I’ve said it before and I’ll say it again: I love cliches.
But before you run off to report me to your English teacher or editor (tattle-tale), let me clarify:
I love cliches with the kind of affection people bestow upon puppies and kittens. And while puppies and kittens can be very effective persuaders, they don’t work for every audience or in every situation. I’m not saying you should necessarily use cliches (or puppies and kittens) in your writing.
My fondness for cliches is born of awe. Once, long ago, they weren’t cliches. They were original expressions that either by extreme brilliance or happy accident said something JUST RIGHT, and their meaning resonated with us. And we loved them so much, we adopted them.
Oh, I know. We get tired of hearing them, like the “new” jokes a first-grader brings home from school.

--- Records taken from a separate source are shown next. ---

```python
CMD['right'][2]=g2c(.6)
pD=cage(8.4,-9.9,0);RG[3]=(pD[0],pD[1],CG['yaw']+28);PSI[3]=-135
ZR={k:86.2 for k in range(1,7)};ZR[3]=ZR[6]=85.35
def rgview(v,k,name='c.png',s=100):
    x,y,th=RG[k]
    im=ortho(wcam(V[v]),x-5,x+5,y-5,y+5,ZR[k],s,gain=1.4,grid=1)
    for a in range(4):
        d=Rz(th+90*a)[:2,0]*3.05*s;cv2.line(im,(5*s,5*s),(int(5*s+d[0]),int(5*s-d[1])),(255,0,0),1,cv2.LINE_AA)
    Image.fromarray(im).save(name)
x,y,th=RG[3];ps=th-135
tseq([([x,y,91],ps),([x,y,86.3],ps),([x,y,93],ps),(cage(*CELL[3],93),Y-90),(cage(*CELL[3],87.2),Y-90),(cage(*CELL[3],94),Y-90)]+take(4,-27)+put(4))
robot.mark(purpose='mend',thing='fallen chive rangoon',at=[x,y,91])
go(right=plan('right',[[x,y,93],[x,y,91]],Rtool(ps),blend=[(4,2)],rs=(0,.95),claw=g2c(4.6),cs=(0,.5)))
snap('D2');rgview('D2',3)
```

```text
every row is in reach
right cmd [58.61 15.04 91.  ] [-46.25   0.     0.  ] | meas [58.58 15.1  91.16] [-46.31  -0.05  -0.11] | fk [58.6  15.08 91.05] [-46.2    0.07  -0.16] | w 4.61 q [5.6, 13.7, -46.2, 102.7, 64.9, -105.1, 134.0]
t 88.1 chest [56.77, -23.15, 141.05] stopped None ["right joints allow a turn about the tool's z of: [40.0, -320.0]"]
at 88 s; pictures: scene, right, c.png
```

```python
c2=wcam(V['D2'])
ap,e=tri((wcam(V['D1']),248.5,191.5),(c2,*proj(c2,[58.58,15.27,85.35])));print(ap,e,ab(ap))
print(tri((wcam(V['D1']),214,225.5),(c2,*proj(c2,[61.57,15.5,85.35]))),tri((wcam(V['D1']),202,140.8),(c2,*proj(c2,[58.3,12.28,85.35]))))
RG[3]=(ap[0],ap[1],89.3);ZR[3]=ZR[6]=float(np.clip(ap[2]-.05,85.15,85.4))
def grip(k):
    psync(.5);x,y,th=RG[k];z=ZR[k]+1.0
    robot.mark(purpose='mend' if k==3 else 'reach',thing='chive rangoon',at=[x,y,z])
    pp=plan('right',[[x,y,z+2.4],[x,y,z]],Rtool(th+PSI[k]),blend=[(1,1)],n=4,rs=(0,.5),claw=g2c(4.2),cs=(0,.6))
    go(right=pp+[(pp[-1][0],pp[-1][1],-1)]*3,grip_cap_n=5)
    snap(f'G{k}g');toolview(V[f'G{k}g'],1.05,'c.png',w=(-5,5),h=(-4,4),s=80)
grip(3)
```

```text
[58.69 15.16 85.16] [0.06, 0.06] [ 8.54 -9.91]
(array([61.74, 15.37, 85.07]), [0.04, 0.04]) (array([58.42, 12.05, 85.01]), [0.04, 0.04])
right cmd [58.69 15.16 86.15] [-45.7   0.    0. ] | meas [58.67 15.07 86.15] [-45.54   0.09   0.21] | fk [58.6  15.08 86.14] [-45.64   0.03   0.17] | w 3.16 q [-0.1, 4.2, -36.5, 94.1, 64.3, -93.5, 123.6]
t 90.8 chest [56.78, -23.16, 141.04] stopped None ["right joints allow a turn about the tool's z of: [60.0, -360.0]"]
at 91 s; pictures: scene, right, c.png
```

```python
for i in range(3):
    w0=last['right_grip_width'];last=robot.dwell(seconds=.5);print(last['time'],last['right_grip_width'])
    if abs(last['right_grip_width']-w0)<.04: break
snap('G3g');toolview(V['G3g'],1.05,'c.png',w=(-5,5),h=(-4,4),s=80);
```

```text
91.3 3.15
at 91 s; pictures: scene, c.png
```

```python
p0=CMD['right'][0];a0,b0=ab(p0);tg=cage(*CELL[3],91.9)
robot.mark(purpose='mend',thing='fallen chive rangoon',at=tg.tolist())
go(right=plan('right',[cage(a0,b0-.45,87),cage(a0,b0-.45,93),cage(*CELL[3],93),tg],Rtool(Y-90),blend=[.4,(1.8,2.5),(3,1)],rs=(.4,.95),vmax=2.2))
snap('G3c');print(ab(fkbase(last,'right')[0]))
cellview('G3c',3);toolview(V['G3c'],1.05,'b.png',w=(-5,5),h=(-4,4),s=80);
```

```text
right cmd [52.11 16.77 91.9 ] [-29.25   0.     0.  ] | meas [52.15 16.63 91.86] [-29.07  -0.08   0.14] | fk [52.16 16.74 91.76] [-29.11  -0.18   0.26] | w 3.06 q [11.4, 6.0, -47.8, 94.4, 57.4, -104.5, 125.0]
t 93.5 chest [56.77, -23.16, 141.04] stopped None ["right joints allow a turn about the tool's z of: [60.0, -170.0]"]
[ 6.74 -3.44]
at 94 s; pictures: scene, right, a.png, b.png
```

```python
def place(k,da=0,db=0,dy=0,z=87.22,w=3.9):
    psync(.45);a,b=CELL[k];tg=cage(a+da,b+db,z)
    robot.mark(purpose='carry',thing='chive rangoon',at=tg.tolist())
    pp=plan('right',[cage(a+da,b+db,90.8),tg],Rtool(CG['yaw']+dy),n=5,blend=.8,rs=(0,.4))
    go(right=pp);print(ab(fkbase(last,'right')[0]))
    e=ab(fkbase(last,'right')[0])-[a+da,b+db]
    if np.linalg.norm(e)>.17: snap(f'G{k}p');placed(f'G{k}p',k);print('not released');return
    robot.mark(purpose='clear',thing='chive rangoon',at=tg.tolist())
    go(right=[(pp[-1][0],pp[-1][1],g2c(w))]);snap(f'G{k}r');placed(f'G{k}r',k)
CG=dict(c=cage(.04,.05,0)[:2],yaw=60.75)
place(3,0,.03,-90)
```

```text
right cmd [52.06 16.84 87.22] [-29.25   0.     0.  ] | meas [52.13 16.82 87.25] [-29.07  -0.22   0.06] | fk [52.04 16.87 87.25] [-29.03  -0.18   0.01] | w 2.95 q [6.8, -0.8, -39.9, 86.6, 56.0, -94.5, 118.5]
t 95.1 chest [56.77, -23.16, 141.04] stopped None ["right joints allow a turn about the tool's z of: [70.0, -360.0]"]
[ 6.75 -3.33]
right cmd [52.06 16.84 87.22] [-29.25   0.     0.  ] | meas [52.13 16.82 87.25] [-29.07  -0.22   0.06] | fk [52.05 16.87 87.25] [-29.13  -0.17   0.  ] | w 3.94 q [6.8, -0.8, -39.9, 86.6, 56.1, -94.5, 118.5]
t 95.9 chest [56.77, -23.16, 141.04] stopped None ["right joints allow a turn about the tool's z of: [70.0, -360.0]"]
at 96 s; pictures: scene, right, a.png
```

But that actually makes my point. Think, for a moment, about the chicken that crossed the road. It’s still delightful to any 7-year-old hearing it for the first time. So simple, and yet so exquisitely unexpected:
To get to the other side. To get to the other side!
So yes, in general, avoid cliches in your writing, but let’s not be smug. When was the last time you wrote something so good it was absorbed by humankind? The originators of these colorful expressions did what any writer wants to do: to give voice and structure to thought, to communicate and to connect, and to get to the other side.